Tomorrow a new adventure awaits me.  For years, my dear and precious friend, Coral Popowitz, Executive Director of Children’s Greif Connection, has been suggesting that I take myself to a ‘hermitage’ where I can get away from all the static and distractions of life and focus on just ME.  While this sounded appealing, I’m not one to focus on me.  A best friend recently reminded me that at times in your life, you need to be selfish in order to be selfless.

Right now, you’re thinking…a what, a hermitage, what is that?  Yes, a hermitage – a place to go where you can become a hermit.  A private and safe retreat center for rest and renewal!  This will either sound very appealing to you, or not appealing in the least.  It’s very appealing to me…not so much to my wife, hence the reason it has taken me years to jump on this opportunity.
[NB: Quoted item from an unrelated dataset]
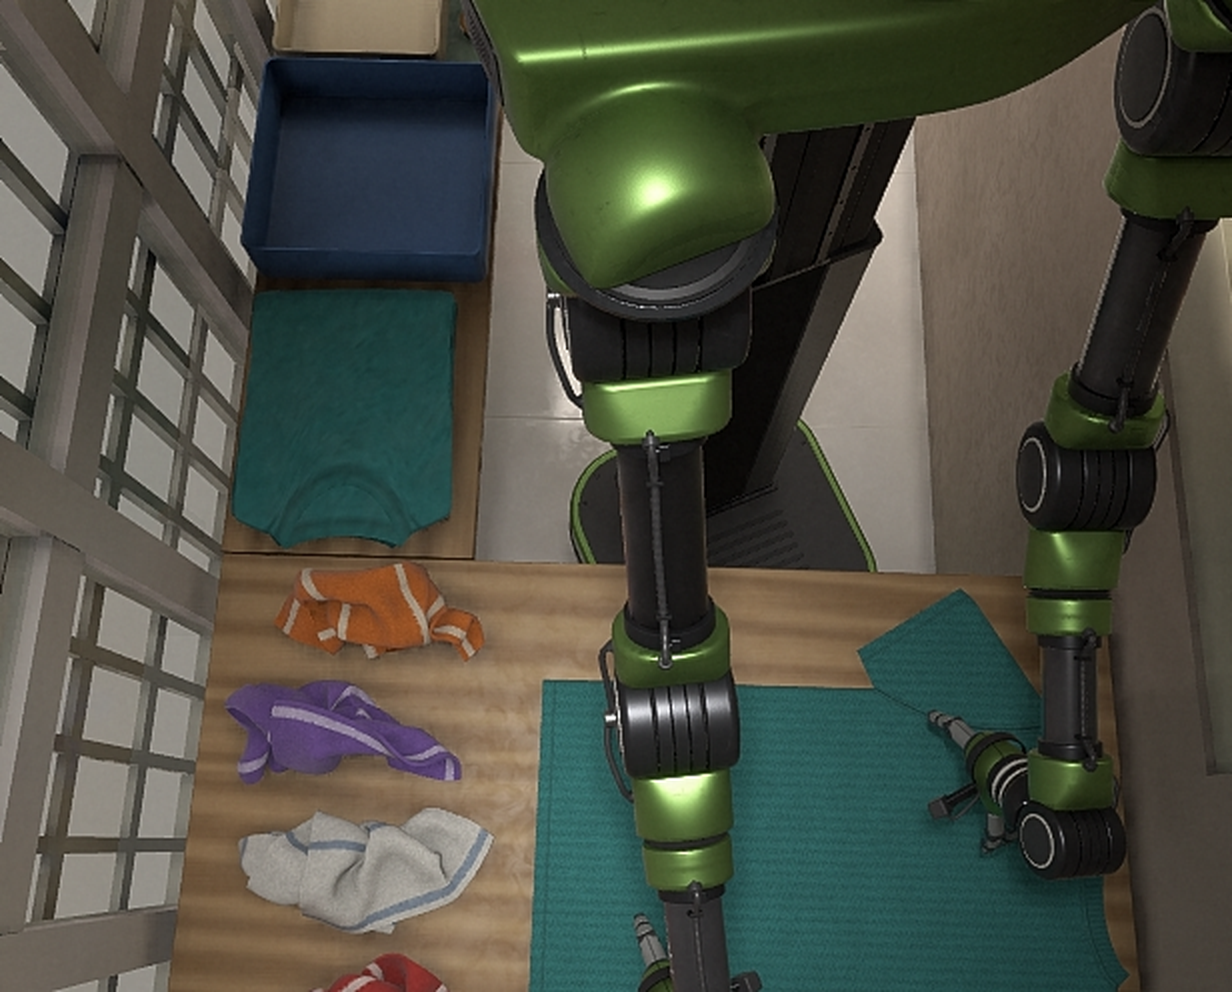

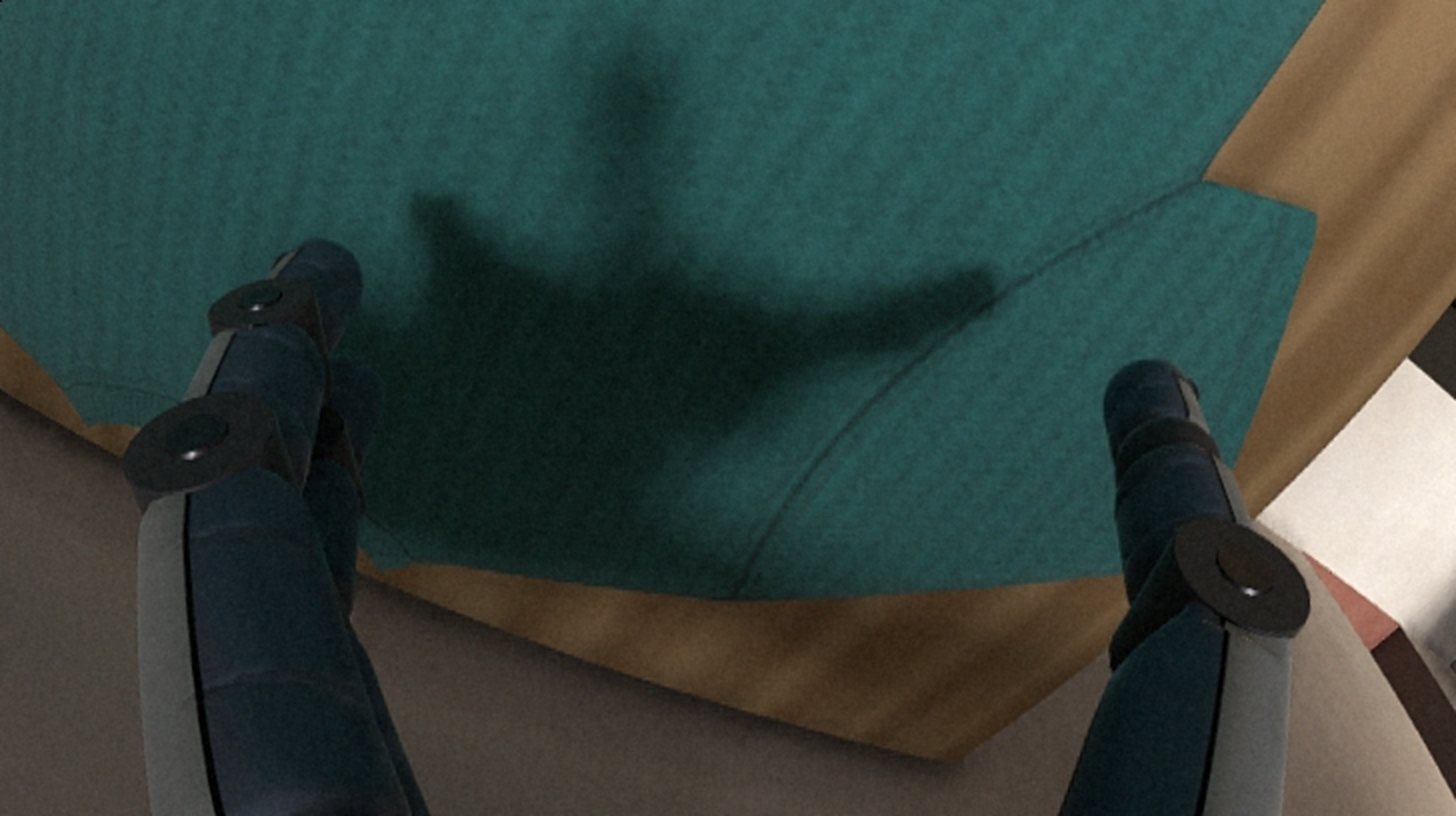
I am anxiously awaiting to arrive at this quaint little cabin nestled in the woods of central Minnesota for a short season of silence, solitude, prayer, listening, and contemplation.  No electricity…which means no phone, no tablet, no computer, and no TV.  Just ME and GOD.

As I mentioned earlier, Coral has been suggesting I do this for years as she knows that I struggle balancing work with everything else in my life as work typically overpowers all things.  Work is not only my job, but my hobby.  The hardest word for me to say is the word ‘NO.’

My plate runeth over with all things imaginable.  Work, children, family, children, work, volunteering, children, work, and did I mention, children?

At the end of 2016, I determined my theme for 2017 needed to be ‘Simplify.’  I desperately need to simplify my life so that I can refocus and hone in on what’s most important – my family.  If I were to be graded at how well I’m doing at sticking to my theme so far this year, I’m afraid I’d receive a failing grade.

For those of you who know me well, know that I have a very high regard for one of the greatest leaders and pastors of modern day.  Bill Hybels, senior pastor of Willow Creek Community Church in Chicago who recently wrote a book titled ‘Simplify – Ten Practices to Unclutter My Soul.’  I’m departing for my hermitage in the morning armed with my Bible, Hybels’ books Simplify and Holy Discontent and a whole lot of eagerness for silence and solitude.

Oh, the quietness.

Oh, the stillness.

Oh, the darkness.

Oh, the whispers I’m anticipating hearing from the Lord as I attempt to unclutter my soul and be reminded that God is God.

 

P.S. – A special thanks to my wonderful wife, for once again, holding together the Tunheim Zoo while I skip away for a few days.